The book serves as a clarion call for investors to be critical of financial statements. Even heavily footnoted financial statements can’t provide an accurate or timely picture of a company’s financial situation. This book also challenges managers to regain relevance through a focus on strategic resources in financial accounting.
Lev and Gu suggest that the link between corporate earnings, book values, and other financial indicators in setting share prices has diminished rapidly, and that the timeliness, or relevance to investors’ decisions, of financial reporting information is increasingly preempted by more prompt and relevant information sources. This theory is centered around three arguments: (1) the inexplicable accounting treatment of intangible assets, which are the dominant creators of corporate value; (2) the proposition that accounting isn’t about facts anymore, but rather about managers’ subjective judgment, estimates, and projections; and (3) the idea that unrecorded events increasingly impact corporate value.

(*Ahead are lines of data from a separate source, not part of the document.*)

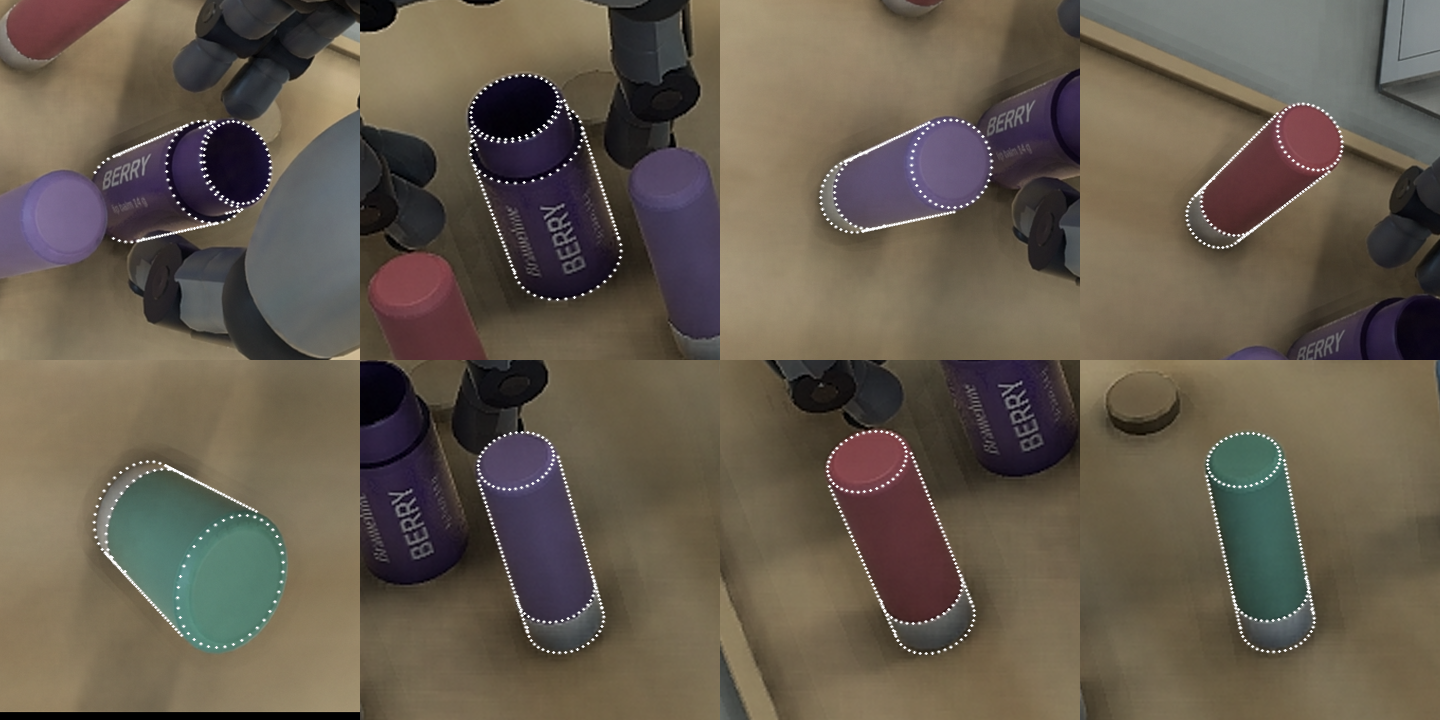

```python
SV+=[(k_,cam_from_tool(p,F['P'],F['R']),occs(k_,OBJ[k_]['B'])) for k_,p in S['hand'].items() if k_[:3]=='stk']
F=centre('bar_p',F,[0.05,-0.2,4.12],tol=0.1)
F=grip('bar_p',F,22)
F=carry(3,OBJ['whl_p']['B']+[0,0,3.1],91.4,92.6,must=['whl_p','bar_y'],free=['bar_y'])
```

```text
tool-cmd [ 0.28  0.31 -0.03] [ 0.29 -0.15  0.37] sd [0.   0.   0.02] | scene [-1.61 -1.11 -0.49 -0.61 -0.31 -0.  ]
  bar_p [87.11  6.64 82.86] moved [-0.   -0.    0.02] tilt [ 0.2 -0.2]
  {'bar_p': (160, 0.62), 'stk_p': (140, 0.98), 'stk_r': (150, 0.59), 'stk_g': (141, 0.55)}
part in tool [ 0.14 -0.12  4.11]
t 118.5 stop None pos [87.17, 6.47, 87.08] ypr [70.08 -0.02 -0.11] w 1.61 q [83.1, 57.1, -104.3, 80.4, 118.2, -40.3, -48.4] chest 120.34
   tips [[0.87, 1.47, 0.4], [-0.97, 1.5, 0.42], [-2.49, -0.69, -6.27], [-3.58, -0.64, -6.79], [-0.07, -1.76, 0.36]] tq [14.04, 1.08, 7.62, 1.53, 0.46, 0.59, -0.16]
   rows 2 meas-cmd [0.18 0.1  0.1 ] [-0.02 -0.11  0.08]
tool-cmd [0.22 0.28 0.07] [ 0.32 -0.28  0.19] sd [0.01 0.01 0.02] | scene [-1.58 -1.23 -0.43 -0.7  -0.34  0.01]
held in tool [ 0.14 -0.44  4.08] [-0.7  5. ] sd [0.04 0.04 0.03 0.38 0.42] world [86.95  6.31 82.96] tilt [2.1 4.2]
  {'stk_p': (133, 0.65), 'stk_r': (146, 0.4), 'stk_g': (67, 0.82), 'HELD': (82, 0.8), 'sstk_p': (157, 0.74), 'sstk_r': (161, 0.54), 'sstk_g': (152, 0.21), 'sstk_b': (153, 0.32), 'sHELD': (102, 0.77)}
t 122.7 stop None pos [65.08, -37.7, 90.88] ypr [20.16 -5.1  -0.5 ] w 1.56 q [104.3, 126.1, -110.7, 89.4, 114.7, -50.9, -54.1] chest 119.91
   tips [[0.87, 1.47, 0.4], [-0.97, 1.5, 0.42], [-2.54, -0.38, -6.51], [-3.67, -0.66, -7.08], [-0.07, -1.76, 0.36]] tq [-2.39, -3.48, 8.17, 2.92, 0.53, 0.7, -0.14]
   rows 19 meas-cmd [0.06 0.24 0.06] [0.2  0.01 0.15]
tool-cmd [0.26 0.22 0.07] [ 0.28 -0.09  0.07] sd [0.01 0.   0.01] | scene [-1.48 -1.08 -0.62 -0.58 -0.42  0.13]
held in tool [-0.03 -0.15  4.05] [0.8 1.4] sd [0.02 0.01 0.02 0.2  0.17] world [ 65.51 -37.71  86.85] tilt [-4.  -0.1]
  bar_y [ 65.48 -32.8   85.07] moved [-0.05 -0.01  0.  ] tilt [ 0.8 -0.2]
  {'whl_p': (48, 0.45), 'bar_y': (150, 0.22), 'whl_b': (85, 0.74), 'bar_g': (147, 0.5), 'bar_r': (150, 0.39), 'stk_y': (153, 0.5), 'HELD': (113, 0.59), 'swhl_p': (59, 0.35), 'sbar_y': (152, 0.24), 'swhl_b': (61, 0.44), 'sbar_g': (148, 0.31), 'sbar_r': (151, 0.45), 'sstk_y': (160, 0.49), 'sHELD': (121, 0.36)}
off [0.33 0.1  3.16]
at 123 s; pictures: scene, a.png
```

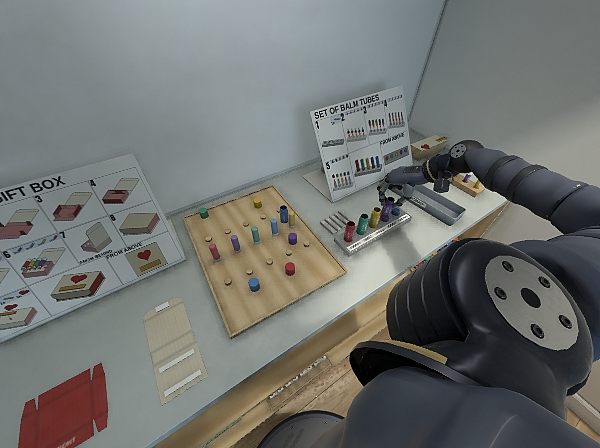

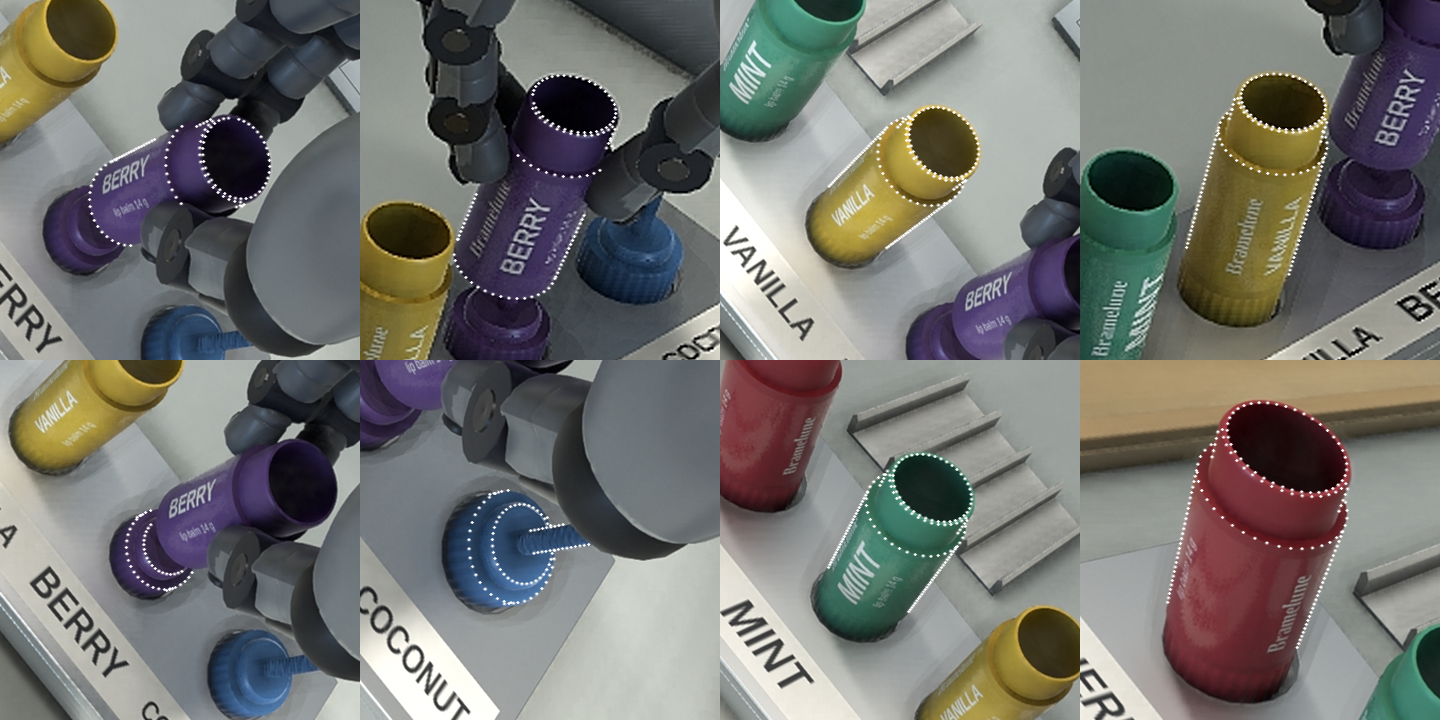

To overcome these weaknesses, The End of Accounting envisions a new relationship to company resources and reduced complexity of today’s financial accounting. Citing their own law of the dynamics of regulation, they write, “Regulatory systems strive to be even more complex than the structures or institutions they were charged to regulate.” The authors propose simplified accounting regulations and a true reform agenda. The agenda includes treating intangibles as assets, reversing the proliferation of accounting estimates, and mitigating accounting complexity. On the second point, they quote Warren Buffett: “This isn’t marked-to-market, it’s marked-to-myth.”
Lev and Gu compare financial results at several companies in varying industries and show the importance of concentrating on resource investments, strategic resources, resource preservation, resource deployment, and value creation. They demonstrate how a one-page report can show investors more about value creation than 75% of the financial regulations created since 1973. Their book is challenging and even entertaining in a way that few financial books are. It will certainly leave you looking at accounting in a new light.